During a period when both the Omicron and Delta were circulating, we found an overall higher household ten-day secondary attack rate (SAR) for the Omicron (51%) compared to the Delta (36%) variant. This finding aligns with observations from Denmark [7] and the UK [14]. The SAR estimates were generally higher in our study, which could be due to various reasons such as differences in the testing regimes or discrepancies in the capacity and procedures for registering household contacts; see Supplementary S4 for study limitations. In this study, we have used contact tracing data, which may give higher estimates of SAR than registry-based studies since the exposure is verified through personal interviews. Furthermore, since the included children < 16 years mainly were unvaccinated or partially vaccinated, this could contribute to the overall higher household SAR for both Delta and Omicron observed in our study. The overall SAR was substantially higher in households infected with Omicron, in line with the rapid takeover of Omicron from Delta in Norway. However, household exposure is often prolonged and repeated compared to social contacts in society, and preferably a complete evaluation should consider all close contacts. Unfortunately, the inclusion of non-household close contacts was not possible due to variations in contact tracing practices during the study period and between localities.

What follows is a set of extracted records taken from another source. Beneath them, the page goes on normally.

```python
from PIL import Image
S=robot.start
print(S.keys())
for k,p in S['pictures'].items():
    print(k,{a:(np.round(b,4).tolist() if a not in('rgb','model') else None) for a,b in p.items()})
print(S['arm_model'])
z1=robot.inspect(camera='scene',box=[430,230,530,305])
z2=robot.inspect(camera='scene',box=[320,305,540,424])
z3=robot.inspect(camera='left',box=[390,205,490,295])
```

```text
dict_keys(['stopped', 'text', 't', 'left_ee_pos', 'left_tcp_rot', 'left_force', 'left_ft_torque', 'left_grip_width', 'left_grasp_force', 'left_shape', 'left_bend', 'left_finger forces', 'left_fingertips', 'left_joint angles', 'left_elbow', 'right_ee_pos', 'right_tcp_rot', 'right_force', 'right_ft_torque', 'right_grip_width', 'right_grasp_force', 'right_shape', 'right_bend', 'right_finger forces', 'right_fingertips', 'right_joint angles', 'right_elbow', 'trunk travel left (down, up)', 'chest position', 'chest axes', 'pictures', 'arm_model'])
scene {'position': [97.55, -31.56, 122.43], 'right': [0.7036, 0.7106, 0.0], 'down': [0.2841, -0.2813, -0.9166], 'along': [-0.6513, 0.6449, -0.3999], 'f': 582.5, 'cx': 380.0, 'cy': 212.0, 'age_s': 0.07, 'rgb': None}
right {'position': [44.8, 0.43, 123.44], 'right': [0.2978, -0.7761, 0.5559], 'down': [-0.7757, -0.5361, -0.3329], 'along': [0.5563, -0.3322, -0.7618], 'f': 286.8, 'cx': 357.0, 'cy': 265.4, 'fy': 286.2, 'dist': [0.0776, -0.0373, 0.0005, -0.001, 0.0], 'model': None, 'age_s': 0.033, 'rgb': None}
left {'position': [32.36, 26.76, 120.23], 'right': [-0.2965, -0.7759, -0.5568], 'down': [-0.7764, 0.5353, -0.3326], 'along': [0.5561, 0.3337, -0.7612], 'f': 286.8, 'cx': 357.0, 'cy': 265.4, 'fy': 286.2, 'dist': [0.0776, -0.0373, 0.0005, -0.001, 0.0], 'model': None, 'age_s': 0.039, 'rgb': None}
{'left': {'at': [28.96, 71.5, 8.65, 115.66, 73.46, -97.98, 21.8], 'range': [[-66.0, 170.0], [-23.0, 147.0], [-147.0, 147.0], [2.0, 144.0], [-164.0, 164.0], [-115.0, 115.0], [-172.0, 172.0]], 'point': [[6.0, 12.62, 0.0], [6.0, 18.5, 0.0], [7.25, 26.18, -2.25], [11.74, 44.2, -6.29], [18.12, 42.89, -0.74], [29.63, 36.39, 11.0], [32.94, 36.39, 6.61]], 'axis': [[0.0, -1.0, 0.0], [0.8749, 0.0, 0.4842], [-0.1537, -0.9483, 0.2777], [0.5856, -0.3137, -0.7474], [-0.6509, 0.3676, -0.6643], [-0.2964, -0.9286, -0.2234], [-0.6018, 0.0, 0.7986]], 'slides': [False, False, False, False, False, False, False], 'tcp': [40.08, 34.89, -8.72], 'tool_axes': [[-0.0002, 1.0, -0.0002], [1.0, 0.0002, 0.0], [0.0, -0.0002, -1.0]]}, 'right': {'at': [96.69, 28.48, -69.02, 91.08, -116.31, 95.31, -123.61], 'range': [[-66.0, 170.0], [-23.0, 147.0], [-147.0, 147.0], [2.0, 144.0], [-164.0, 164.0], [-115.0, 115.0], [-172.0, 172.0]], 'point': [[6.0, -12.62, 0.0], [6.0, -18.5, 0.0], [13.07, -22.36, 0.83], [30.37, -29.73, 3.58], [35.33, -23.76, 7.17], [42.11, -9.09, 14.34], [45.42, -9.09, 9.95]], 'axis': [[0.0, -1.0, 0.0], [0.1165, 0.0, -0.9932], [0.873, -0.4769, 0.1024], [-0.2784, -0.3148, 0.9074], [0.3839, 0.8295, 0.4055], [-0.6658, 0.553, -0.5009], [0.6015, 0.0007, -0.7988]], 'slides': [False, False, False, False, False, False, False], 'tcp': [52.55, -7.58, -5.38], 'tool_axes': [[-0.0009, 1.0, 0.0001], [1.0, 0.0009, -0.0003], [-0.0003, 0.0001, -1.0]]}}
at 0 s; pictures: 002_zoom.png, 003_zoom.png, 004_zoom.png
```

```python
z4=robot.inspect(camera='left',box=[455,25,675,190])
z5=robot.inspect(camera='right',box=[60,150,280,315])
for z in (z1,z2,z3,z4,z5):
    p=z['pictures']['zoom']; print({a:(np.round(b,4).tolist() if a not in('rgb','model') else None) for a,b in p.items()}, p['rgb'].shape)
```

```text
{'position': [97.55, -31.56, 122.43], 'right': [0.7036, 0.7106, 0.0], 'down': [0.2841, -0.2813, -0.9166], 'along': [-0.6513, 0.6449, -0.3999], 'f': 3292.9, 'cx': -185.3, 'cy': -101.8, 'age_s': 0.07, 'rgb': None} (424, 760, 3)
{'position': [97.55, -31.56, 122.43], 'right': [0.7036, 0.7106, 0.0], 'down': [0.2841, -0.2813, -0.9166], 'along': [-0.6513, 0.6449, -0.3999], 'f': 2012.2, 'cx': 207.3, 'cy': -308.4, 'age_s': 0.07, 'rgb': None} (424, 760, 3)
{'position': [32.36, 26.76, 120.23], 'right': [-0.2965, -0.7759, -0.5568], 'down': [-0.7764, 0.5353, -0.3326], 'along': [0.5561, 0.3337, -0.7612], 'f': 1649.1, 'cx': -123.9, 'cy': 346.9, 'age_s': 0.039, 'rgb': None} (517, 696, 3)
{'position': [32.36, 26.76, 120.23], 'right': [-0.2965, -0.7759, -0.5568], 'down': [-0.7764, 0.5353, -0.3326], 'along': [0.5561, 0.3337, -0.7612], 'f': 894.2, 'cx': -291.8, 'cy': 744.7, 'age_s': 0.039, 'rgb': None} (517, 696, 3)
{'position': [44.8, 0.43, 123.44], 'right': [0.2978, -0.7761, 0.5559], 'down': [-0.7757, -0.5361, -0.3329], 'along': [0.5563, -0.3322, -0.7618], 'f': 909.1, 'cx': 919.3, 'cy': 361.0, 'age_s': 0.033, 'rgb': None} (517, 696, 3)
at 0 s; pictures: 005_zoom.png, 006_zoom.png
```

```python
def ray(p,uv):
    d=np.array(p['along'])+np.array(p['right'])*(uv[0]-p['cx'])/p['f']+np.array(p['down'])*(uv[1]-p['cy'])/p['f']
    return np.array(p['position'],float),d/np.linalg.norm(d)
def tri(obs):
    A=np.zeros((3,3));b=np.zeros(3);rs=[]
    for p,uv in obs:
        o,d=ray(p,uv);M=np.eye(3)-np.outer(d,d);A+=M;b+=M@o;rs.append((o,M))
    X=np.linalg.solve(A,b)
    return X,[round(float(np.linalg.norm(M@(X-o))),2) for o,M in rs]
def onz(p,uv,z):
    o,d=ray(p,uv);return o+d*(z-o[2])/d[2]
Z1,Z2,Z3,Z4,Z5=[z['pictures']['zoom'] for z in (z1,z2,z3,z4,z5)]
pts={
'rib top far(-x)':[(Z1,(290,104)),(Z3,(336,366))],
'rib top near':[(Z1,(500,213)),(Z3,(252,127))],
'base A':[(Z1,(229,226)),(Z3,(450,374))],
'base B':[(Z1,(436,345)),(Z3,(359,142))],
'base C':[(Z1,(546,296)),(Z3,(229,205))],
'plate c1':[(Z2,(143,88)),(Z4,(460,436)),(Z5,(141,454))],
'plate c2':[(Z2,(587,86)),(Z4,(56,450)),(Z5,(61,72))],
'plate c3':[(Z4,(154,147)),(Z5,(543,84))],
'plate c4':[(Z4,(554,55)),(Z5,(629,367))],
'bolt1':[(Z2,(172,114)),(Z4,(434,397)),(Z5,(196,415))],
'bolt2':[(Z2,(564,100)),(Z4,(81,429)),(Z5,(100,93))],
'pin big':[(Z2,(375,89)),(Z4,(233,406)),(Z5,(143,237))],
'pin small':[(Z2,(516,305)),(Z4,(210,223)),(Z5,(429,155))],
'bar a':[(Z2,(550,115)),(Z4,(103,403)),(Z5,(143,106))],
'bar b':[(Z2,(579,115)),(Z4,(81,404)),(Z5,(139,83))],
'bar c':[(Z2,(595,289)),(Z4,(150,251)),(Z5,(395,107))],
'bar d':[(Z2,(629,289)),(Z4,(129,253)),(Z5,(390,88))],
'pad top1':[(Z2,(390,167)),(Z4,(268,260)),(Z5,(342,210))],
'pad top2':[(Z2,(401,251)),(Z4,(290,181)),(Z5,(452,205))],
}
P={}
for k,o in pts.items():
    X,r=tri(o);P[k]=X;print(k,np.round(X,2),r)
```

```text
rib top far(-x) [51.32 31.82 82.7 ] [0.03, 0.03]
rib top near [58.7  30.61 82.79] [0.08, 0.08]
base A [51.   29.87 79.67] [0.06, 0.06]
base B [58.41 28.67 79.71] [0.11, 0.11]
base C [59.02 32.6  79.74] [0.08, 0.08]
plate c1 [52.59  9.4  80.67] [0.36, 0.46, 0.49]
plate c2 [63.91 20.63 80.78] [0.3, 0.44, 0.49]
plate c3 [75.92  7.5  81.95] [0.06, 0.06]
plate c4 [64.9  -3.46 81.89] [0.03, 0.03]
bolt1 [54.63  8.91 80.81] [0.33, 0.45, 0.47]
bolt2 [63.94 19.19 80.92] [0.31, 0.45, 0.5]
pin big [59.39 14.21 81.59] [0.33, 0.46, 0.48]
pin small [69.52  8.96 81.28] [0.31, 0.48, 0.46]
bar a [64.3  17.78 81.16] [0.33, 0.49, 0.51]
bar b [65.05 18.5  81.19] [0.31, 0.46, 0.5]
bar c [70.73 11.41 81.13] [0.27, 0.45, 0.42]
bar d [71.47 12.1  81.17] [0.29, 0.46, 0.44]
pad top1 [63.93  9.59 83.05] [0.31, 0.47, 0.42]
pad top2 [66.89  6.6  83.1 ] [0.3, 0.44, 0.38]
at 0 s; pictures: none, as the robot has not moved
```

Unlike Lyngse et al., our study shows a significantly higher SAR for Omicron than Delta among unvaccinated household members, suggesting that intrinsic transmissibility is higher for the Omicron variant. This finding supports early assumptions that the Omicron is fundamentally more transmissible than Delta [15]. We also found a higher household SAR for Omicron among fully vaccinated and booster vaccinated household contacts when compared to Delta, indicating that immune evasion contributes to the increased transmissibility of the Omicron variant. The group of partially vaccinated individuals is heterogeneous and with varying vaccination dates, which may explain the lower RR of Omicron infection versus Delta compared to the other vaccination groups. Also, adolescents aged 12–19 years were overrepresented in this group. However, because we did not adjust for age in this analysis, our results should be interpreted cautiously.
Vaccination with two and three doses seemed to give lower protection against infection for Omicron than Delta, which is supported by other epidemiological studies and neutralization studies, likely related to a large number of mutations in the spike (S) protein compared to Delta [9]. While the protective effect of booster dose against Omicron infection (VE) was significant, the protection against onwards transmission seems rather low, compared to Delta. Our results indicate that booster vaccinated primary cases had approximately a four-fold higher risk of transmitting Omicron to their household contacts relative to Delta, which is higher than the risk of Omicron transmission versus Delta in fully vaccinated and unvaccinated primary cases. However, we did not adjust for age and time since vaccination, and thus, our results should be interpreted with caution.
In conclusion, our study indicates that the higher overall SAR among household contacts of Omicron cases is most likely due to higher intrinsic transmissibility of this variant and lower vaccine effectiveness. As reported by others, booster doses decrease this risk of infection with Delta and Omicron, but our findings suggest that it has limited effect on preventing Omicron transmission.